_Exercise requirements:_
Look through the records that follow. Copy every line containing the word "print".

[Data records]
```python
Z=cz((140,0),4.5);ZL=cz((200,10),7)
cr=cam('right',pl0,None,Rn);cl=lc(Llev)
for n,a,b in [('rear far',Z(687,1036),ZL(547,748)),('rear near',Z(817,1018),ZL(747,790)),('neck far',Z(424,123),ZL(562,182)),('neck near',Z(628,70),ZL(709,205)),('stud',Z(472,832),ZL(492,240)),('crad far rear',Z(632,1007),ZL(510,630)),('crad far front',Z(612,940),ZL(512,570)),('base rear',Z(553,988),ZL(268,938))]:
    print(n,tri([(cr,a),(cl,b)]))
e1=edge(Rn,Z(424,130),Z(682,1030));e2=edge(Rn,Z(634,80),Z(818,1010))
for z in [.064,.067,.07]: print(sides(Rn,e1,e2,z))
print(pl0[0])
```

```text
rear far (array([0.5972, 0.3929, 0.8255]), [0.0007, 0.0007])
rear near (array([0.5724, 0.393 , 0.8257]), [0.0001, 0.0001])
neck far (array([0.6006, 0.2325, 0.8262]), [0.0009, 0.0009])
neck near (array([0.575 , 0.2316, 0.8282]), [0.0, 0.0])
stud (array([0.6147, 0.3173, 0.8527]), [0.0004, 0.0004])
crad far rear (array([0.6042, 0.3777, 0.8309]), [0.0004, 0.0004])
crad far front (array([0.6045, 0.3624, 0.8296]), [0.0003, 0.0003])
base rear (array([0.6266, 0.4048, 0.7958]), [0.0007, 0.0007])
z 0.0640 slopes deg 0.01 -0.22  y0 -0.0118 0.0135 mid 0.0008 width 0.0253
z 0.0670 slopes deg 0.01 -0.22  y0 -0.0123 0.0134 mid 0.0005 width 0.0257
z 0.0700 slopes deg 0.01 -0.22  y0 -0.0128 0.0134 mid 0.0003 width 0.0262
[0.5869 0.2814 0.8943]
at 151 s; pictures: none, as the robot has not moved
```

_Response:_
    print(n,tri([(cr,a),(cl,b)]))
for z in [.064,.067,.07]: print(sides(Rn,e1,e2,z))
print(pl0[0])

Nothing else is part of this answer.